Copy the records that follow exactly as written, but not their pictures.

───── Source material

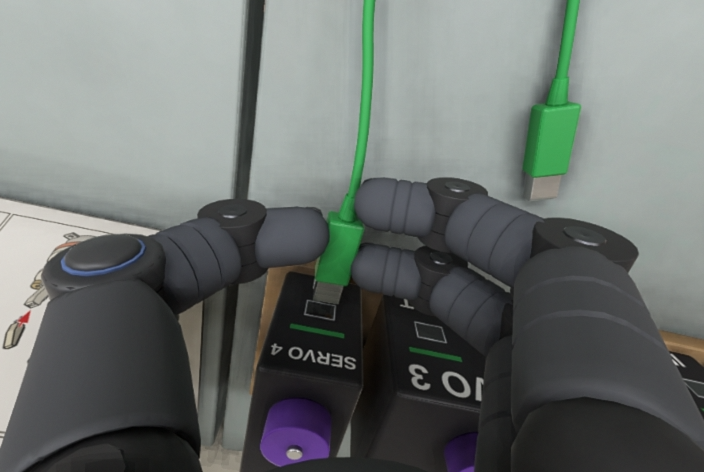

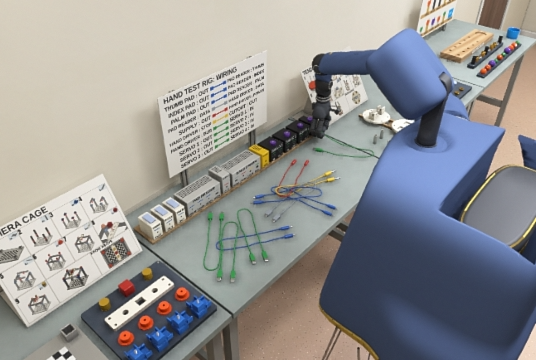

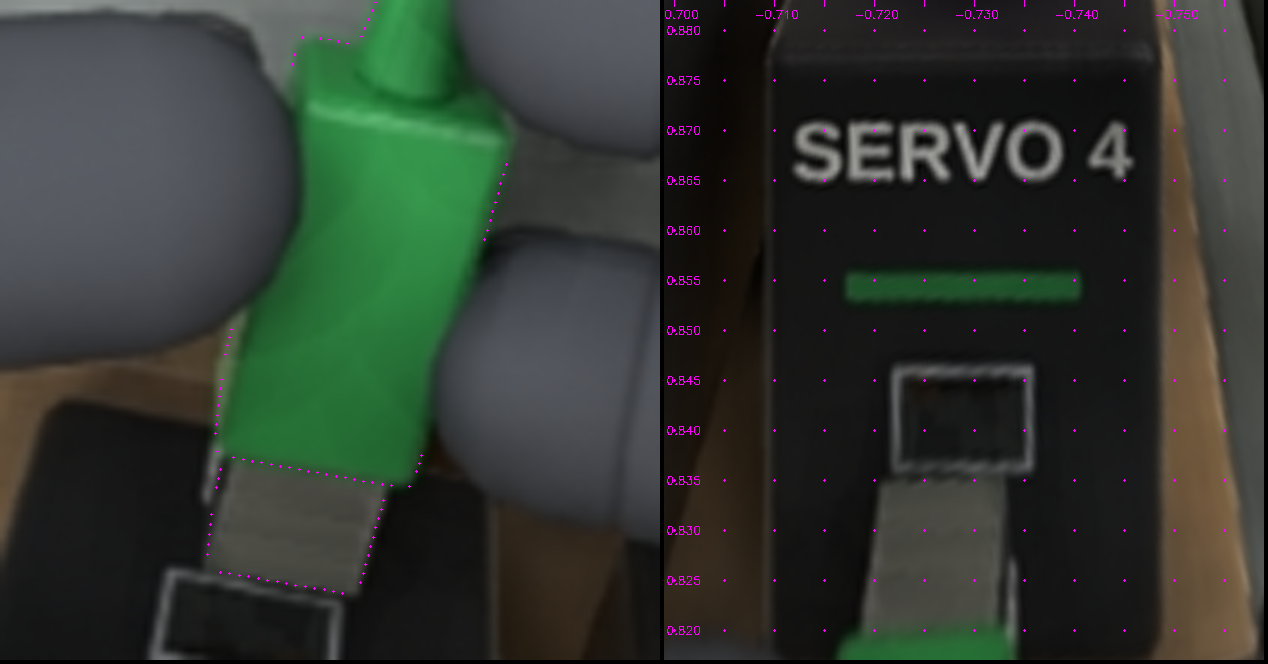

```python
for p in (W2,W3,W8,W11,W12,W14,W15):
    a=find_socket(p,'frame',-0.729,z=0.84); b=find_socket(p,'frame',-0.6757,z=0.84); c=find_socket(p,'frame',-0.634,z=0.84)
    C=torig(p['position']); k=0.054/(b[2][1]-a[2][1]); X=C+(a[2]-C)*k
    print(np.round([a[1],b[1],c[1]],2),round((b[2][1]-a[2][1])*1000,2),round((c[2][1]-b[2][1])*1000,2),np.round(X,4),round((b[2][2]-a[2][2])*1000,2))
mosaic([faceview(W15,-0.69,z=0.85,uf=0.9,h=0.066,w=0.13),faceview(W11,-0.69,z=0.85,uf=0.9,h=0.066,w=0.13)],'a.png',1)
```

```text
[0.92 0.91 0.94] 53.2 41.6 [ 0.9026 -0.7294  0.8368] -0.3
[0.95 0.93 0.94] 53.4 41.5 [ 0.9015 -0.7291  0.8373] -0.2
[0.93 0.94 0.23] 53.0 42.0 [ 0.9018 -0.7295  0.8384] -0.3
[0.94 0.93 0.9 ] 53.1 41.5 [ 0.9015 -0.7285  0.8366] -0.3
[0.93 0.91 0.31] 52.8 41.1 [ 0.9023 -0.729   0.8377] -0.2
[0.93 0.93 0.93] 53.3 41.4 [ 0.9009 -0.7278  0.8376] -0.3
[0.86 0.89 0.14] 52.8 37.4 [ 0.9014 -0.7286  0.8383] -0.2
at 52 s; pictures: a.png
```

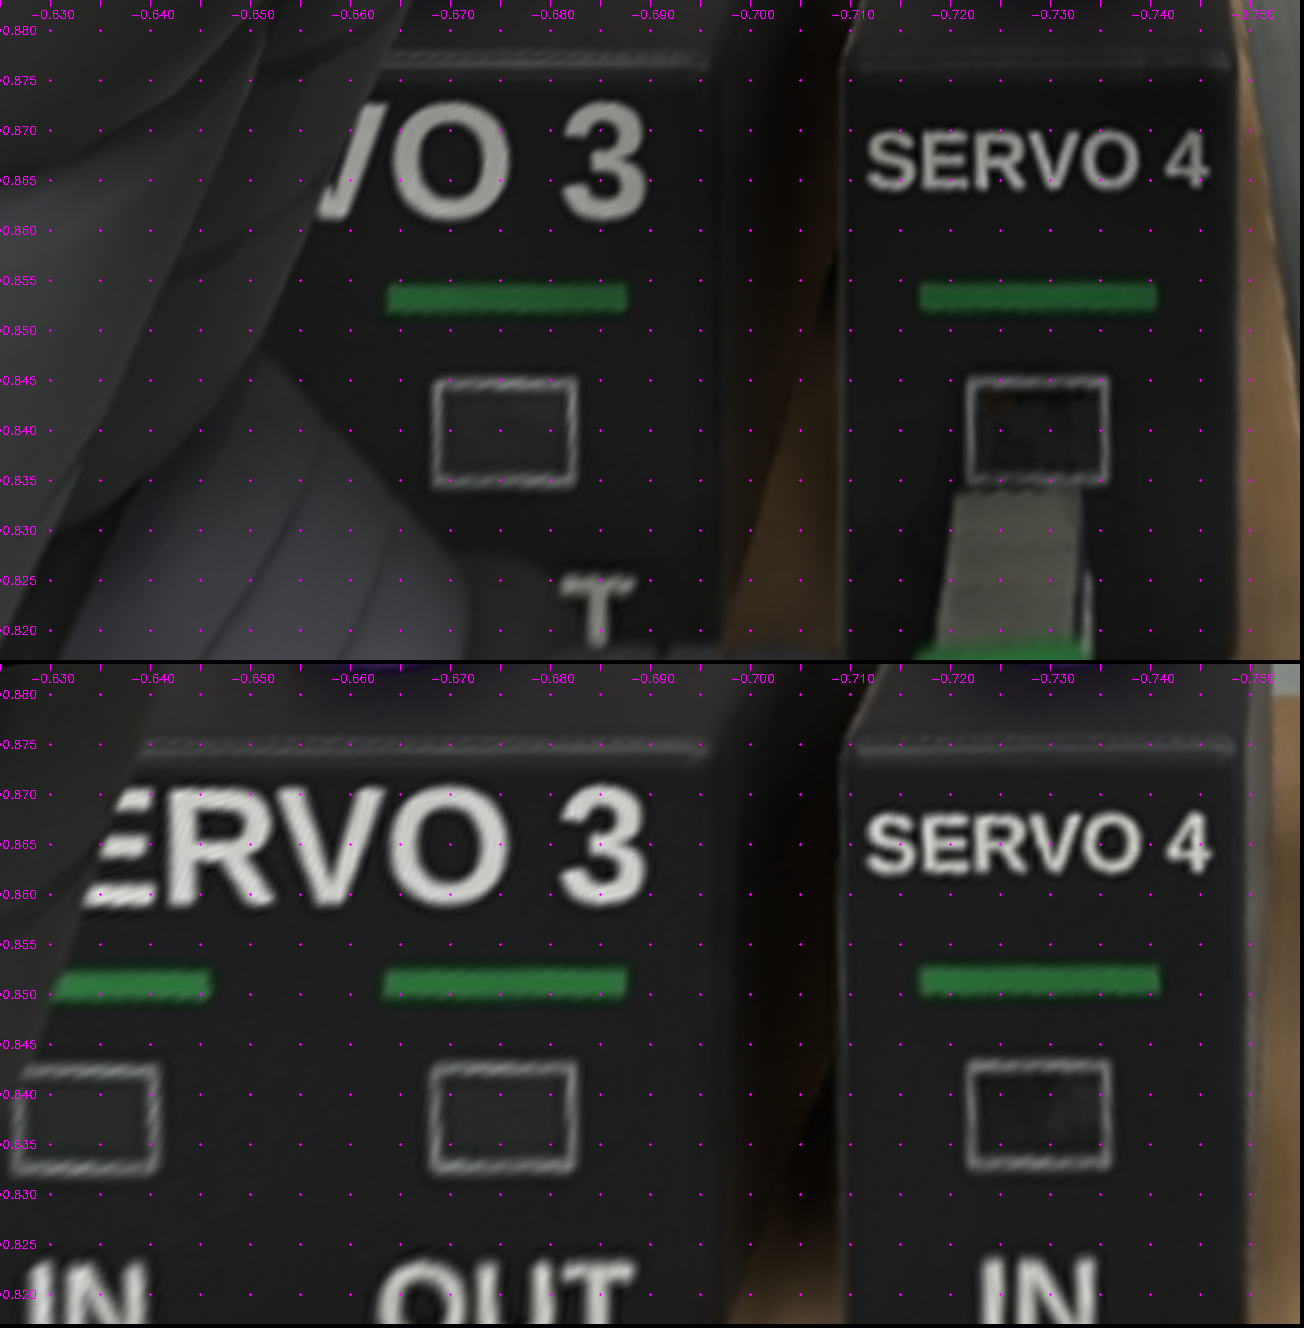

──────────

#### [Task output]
```python
for p in (W2,W3,W8,W11,W12,W14,W15):
    a=find_socket(p,'frame',-0.729,z=0.84); b=find_socket(p,'frame',-0.6757,z=0.84); c=find_socket(p,'frame',-0.634,z=0.84)
    C=torig(p['position']); k=0.054/(b[2][1]-a[2][1]); X=C+(a[2]-C)*k
    print(np.round([a[1],b[1],c[1]],2),round((b[2][1]-a[2][1])*1000,2),round((c[2][1]-b[2][1])*1000,2),np.round(X,4),round((b[2][2]-a[2][2])*1000,2))
mosaic([faceview(W15,-0.69,z=0.85,uf=0.9,h=0.066,w=0.13),faceview(W11,-0.69,z=0.85,uf=0.9,h=0.066,w=0.13)],'a.png',1)
```

```text
[0.92 0.91 0.94] 53.2 41.6 [ 0.9026 -0.7294  0.8368] -0.3
[0.95 0.93 0.94] 53.4 41.5 [ 0.9015 -0.7291  0.8373] -0.2
[0.93 0.94 0.23] 53.0 42.0 [ 0.9018 -0.7295  0.8384] -0.3
[0.94 0.93 0.9 ] 53.1 41.5 [ 0.9015 -0.7285  0.8366] -0.3
[0.93 0.91 0.31] 52.8 41.1 [ 0.9023 -0.729   0.8377] -0.2
[0.93 0.93 0.93] 53.3 41.4 [ 0.9009 -0.7278  0.8376] -0.3
[0.86 0.89 0.14] 52.8 37.4 [ 0.9014 -0.7286  0.8383] -0.2
at 52 s; pictures: a.png
```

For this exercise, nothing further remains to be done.